Here she came, walking coolly down the path towards me. She had headphones in and a little bag over her shoulder. A plain white T-shirt and a knee-length skirt. Shoulder-length blonde hair. No different to the hundreds of other young women who were roaming Central Park right now.

But as she passed, people stopped mid-conversation. They turned their heads, men and women alike, to watch her. To stare. Why? Because there was an energy coming off her. Something invisible; something that crackled silently, shifting the molecules in the air around her. No one recognised her – her movie had been a small critical success, seen mostly by hardcore horror buffs and industry insiders – but they recognised something.
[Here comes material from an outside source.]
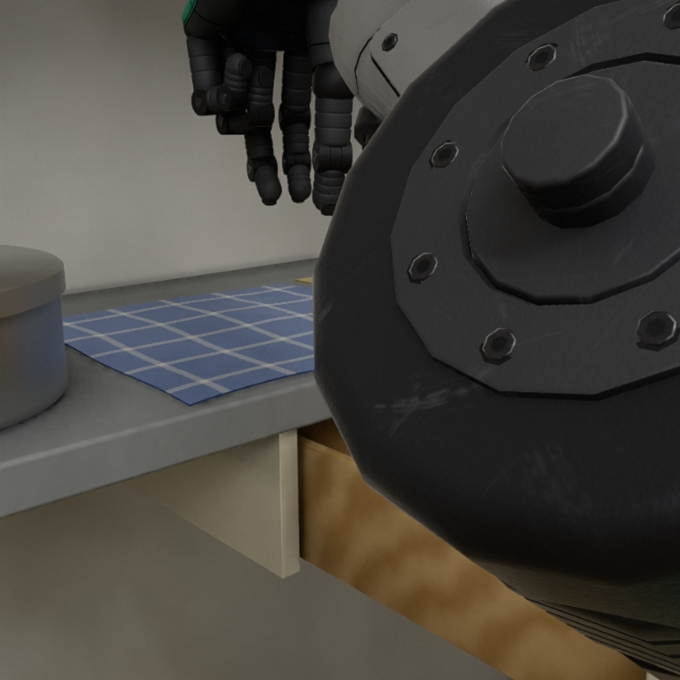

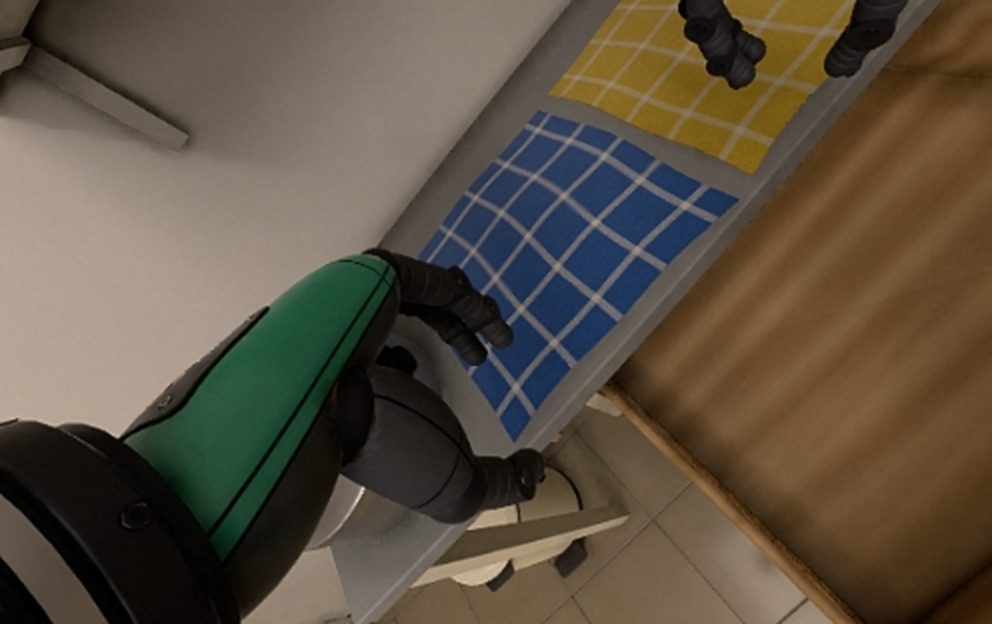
A sun that shone from within her. The sense that here was someone on the cusp; someone who had been sprinkled with magic dust but hadn’t yet learned to stretch her wings. Like Marilyn Monroe in 1951, Madonna in 1982, Beyoncé right before she joined Destiny’s Child. I watched the faces of the people she passed and I knew that soon she would belong among the stars.

‘Hey,’ she said, kissing me lightly on the lips. A waiter appeared almost immediately and took her drinks order. Her beer arrived quickly and she held the icy bottle against her cheek for a moment. ‘Oh my God, I need this. What a day. I have to keep reminding myself I’m living the dream.’

‘You are.’

She told me about the rehearsal, about how Sally had made her and the lead actor, a guy named Alex, act out the same scene over and over until they’d got it ‘almost’ right.

‘It’s so hard, Adam. Sally is such a . . .’

‘Bitch?’

‘No!’ She grinned. ‘I was going to say “visionary”. A perfectionist too.’

‘She’s a tyrant. I saw the way she talked to you and the other actors on the cruise.’

‘I know she can be a little tough – but, well, it’s tough love. She’s making us into better actors. Creating better art. I feel like . . . you know, it’s often like being part of a family, being with the cast and the crew, and then at the end you all disperse and you never see half of them again, but this time, I don’t know, it feels different.’

I didn’t point out that she always said this.

‘Sally hasn’t said so but I really think she values me. And Alex is so good, it’s ridiculous. I was struggling so much to capture the agony of the scene, to truly feel it, you know? But he helped me. We did this exercise that . . .’ She stopped herself. ‘How was your meeting?’